Whether you are new to investing, or have been an active investor for a while, your tax planning strategy should always be in the forefront of your mind. With the end of the year just around the corner, now is the time to take a look at your finances and evaluate whether or not you should be making one or more smart tax planning moves before the year-end deadline. These tips will be especially beneficial for business owners or individuals who earn a significant amount of investment income in order to offset a high tax bill in the Spring of 2020.

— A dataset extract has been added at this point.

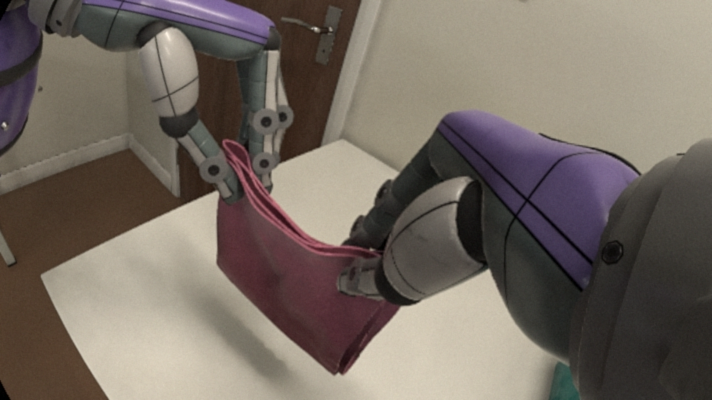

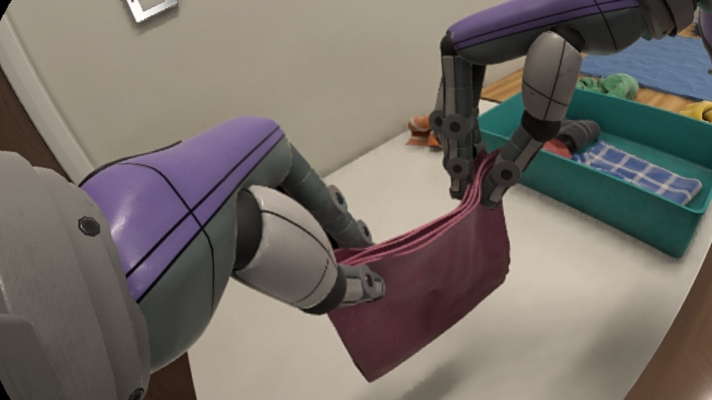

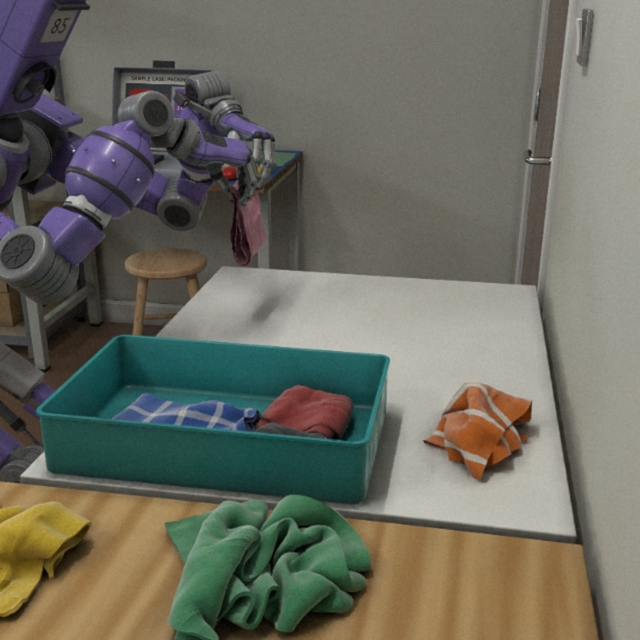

1. Tax-loss Harvesting : A key end-of-year tax planning strategy utilized by investors of all income levels is known as tax-loss harvesting. This involves selling assets that have shown a loss in order to offset both taxable ordinary income and any reported capital gains realized throughout the year on other investments. Mutual funds, for example, are fairly consistent with capital gains distributions, so mutual fund holders may benefit from looking for other losses to sell prior to the year-end to reduce their overall liability.

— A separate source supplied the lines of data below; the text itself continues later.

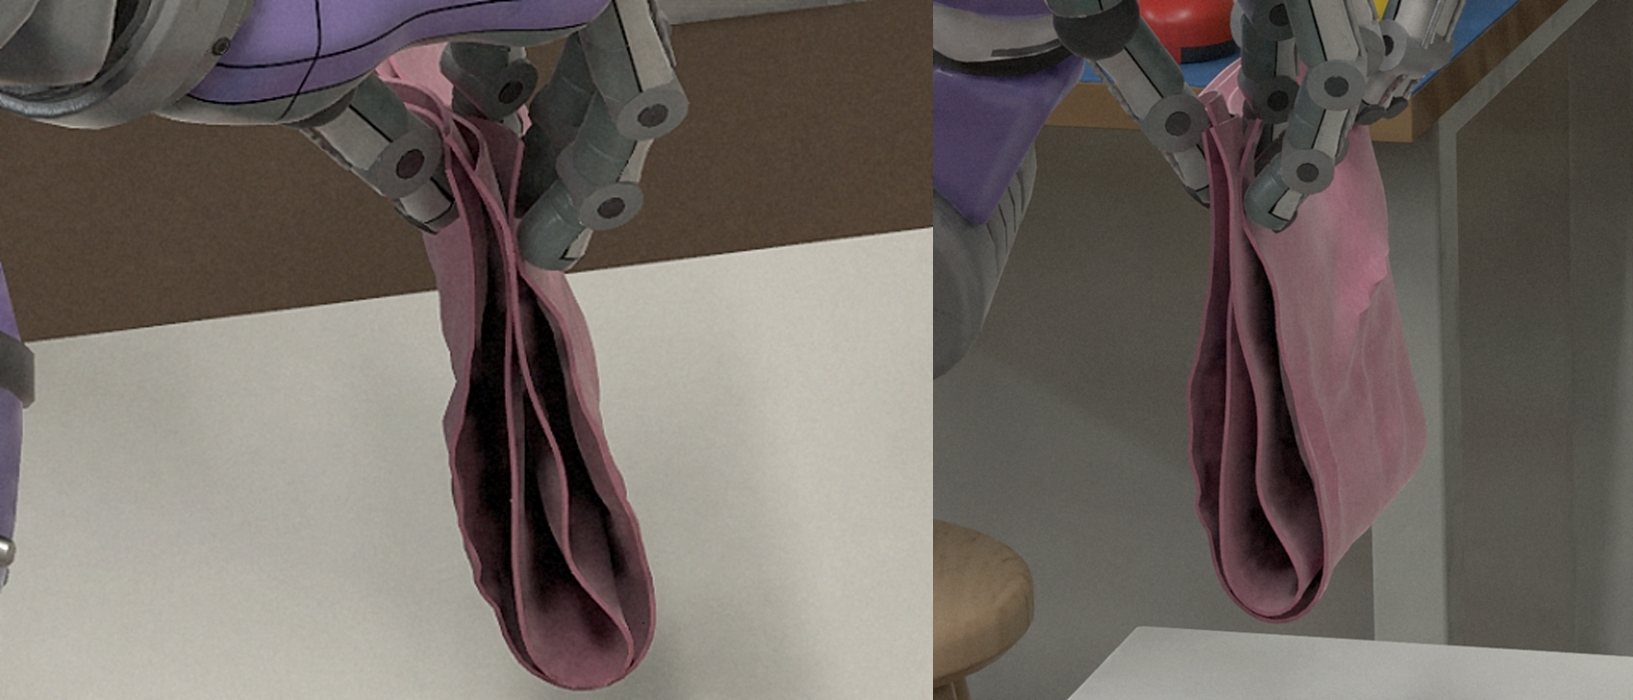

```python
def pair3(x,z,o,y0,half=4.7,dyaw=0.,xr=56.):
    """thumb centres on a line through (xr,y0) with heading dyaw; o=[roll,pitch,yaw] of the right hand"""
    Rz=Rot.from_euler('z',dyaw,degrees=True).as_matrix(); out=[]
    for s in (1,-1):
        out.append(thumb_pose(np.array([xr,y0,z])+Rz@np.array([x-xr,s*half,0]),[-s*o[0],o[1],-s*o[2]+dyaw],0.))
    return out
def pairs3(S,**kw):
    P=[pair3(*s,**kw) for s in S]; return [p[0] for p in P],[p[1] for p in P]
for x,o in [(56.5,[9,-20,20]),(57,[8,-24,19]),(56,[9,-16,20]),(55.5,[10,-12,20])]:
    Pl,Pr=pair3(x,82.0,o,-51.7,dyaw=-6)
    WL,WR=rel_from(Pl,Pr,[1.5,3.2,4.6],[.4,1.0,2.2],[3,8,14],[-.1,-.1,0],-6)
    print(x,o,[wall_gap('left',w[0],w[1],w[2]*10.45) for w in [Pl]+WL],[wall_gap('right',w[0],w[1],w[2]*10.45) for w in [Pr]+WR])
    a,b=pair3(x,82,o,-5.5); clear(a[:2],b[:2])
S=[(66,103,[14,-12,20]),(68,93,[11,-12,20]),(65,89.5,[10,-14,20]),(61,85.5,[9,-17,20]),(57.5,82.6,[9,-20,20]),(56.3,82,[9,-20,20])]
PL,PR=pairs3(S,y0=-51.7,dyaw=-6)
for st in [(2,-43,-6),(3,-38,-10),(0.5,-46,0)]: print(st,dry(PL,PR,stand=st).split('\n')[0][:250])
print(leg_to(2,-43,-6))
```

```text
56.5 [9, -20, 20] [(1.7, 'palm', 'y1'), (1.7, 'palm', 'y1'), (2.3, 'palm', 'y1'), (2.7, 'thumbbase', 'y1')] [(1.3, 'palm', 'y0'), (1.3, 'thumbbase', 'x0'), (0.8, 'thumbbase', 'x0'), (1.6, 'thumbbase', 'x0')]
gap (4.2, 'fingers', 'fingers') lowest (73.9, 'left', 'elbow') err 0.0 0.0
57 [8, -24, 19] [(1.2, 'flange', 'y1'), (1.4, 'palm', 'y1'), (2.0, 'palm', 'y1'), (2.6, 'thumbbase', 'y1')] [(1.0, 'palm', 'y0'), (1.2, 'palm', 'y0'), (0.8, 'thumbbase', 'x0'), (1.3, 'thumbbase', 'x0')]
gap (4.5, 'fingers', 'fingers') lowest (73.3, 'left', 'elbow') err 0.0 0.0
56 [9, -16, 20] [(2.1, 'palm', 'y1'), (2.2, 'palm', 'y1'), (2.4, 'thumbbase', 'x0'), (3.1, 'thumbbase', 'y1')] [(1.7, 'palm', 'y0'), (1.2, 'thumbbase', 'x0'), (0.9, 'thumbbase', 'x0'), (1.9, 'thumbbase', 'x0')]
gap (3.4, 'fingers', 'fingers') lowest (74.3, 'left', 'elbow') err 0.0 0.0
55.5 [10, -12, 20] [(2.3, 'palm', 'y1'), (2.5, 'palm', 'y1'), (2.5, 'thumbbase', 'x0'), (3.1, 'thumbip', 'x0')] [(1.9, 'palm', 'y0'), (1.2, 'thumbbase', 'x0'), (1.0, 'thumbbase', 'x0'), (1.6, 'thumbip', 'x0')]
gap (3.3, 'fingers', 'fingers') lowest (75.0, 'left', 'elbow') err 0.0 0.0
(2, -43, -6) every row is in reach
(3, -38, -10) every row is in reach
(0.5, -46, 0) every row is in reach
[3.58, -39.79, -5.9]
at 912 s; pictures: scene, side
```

However, there are caveats to this strategy. Since the IRS will not allow investors to buy an asset just to sell it for purpose of owing less taxes, investors need to be wary of the “wash-sale” rule. The “wash-sale” rule indicates that an investor will not be able to claim capital loss if they re-purchase the same asset or nearly identical asset again within thirty days of their loss-showing sale. This being the case, you may want to purchase a similar asset rather than being out of the market for thirty days altogether.